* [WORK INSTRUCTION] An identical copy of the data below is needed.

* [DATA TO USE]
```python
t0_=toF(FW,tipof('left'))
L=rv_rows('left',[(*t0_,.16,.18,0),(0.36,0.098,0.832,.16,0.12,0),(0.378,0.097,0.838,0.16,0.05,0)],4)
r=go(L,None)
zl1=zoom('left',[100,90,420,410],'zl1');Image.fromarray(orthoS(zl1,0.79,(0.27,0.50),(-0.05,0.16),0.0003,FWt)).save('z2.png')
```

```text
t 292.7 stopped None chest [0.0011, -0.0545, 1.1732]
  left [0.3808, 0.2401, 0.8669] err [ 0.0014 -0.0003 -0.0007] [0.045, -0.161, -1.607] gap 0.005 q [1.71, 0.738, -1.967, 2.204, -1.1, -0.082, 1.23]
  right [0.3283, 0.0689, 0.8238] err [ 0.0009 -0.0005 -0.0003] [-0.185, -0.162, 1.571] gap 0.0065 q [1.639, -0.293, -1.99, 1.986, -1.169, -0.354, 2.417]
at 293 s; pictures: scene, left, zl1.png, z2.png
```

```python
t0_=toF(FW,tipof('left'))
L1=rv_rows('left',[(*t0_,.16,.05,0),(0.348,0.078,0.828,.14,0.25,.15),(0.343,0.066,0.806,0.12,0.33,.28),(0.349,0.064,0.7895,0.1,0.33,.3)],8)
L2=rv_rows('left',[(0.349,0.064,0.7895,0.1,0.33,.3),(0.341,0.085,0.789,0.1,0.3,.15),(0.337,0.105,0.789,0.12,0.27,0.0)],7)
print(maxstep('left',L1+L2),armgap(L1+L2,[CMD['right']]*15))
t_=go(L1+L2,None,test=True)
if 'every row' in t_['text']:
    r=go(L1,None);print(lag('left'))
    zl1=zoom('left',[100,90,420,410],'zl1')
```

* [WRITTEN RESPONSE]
```python
t0_=toF(FW,tipof('left'))
L=rv_rows('left',[(*t0_,.16,.18,0),(0.36,0.098,0.832,.16,0.12,0),(0.378,0.097,0.838,0.16,0.05,0)],4)
r=go(L,None)
zl1=zoom('left',[100,90,420,410],'zl1');Image.fromarray(orthoS(zl1,0.79,(0.27,0.50),(-0.05,0.16),0.0003,FWt)).save('z2.png')
```

```text
t 292.7 stopped None chest [0.0011, -0.0545, 1.1732]
  left [0.3808, 0.2401, 0.8669] err [ 0.0014 -0.0003 -0.0007] [0.045, -0.161, -1.607] gap 0.005 q [1.71, 0.738, -1.967, 2.204, -1.1, -0.082, 1.23]
  right [0.3283, 0.0689, 0.8238] err [ 0.0009 -0.0005 -0.0003] [-0.185, -0.162, 1.571] gap 0.0065 q [1.639, -0.293, -1.99, 1.986, -1.169, -0.354, 2.417]
at 293 s; pictures: scene, left, zl1.png, z2.png
```

```python
t0_=toF(FW,tipof('left'))
L1=rv_rows('left',[(*t0_,.16,.05,0),(0.348,0.078,0.828,.14,0.25,.15),(0.343,0.066,0.806,0.12,0.33,.28),(0.349,0.064,0.7895,0.1,0.33,.3)],8)
L2=rv_rows('left',[(0.349,0.064,0.7895,0.1,0.33,.3),(0.341,0.085,0.789,0.1,0.3,.15),(0.337,0.105,0.789,0.12,0.27,0.0)],7)
print(maxstep('left',L1+L2),armgap(L1+L2,[CMD['right']]*15))
t_=go(L1+L2,None,test=True)
if 'every row' in t_['text']:
    r=go(L1,None);print(lag('left'))
    zl1=zoom('left',[100,90,420,410],'zl1')
```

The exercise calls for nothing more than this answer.